As for performance, climbing a steep hill at any altitude causes you to use more gas, and really, driving a car as if you were on the Pikes Peak Hill Climb race is a recipe for disaster in most mountainous areas. Never noticed an appreciable drop in gas mileage on my 1985 2.5L 4 speed S-10 or any other areas of note - and I used to watch my gauges and gas mileage like a hawk because it was an old truck.
<font color="blue"jstewar2 — "The car's mass air sensor will probably adjust the amount of fuel at the injector. Or perhaps just inject the same and you will have less power because there is less air in the charge. I think the answer is the latter."Think again.
My wife’s Honda Element got the best gas mileage ever during a week of driving around the mountains of Taos NM, over 30 mpg on that tank of gas. A lot of the credit might go to that area’s low speed limits and to the fact that I used the cruise control a lot just to make sure I obeyed those speed limits. Also, the climbs and coasts kind of forced the old pulse and glide gas mileage technique on the driver so it’s hard to tell if the elevation alone caused that gas mileage.
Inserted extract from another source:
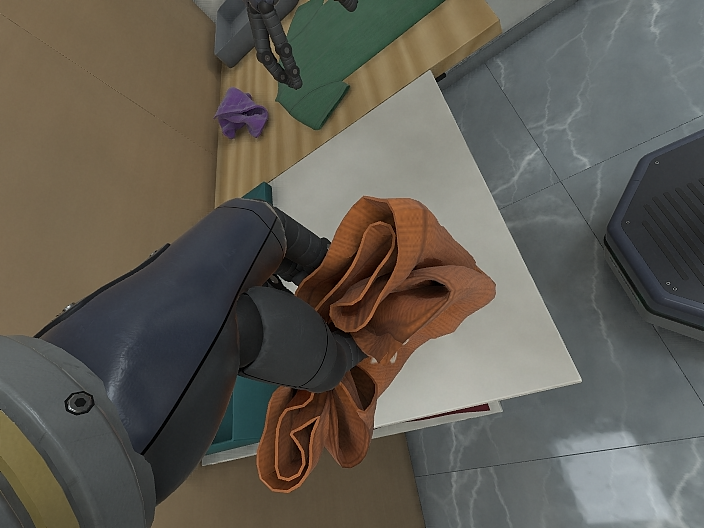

I believe it certainly contributed.
Anyway, it demonstrates that you don’t HAVE to get crappy gas mileage just because you are driving in the mountains.
In high elevation driving, the thinner air causes less air resistance plus the thinner air effectively reduces the displacement of your engine. High elevation air also cools less effectively, it’s one reason why 25 degrees doesn’t feel so bad when you are skiing at 10,000 ft above MSL but it chills you to the bone when you experience it at seal level.